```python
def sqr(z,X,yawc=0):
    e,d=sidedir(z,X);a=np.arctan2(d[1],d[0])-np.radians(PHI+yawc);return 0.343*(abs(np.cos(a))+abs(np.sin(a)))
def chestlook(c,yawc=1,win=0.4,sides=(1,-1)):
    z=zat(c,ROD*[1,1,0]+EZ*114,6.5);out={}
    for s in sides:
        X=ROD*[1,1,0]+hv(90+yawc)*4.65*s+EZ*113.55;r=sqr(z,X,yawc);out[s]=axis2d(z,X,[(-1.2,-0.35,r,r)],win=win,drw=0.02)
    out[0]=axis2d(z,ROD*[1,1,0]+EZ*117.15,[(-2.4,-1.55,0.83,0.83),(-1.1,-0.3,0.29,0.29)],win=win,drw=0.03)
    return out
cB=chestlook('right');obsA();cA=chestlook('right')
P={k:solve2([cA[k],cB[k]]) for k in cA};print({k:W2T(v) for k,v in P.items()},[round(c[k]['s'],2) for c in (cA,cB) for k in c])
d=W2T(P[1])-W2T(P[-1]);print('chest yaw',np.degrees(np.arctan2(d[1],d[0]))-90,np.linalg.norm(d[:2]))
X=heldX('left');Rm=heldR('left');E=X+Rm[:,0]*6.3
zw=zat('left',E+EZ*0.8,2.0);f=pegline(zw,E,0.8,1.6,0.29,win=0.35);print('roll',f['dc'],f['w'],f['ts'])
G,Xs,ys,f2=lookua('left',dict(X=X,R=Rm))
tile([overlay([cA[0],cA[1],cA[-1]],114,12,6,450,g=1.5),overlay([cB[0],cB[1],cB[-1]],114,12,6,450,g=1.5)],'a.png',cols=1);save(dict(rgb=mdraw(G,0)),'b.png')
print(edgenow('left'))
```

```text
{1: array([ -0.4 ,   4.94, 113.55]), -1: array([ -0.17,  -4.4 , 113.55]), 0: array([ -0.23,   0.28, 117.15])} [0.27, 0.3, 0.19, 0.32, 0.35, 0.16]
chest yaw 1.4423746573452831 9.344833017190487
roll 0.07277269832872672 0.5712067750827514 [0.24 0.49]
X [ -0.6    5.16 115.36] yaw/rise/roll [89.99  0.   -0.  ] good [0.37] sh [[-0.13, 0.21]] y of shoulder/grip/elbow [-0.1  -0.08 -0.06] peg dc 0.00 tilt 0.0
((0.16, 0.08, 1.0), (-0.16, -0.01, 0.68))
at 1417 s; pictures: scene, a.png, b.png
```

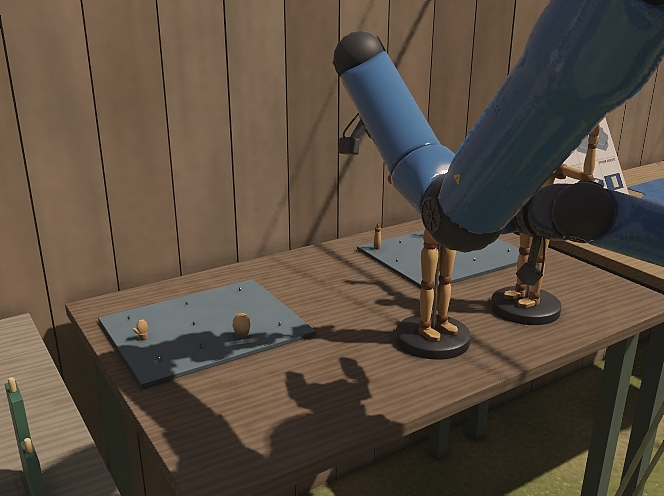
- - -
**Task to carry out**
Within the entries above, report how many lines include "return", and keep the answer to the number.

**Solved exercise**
2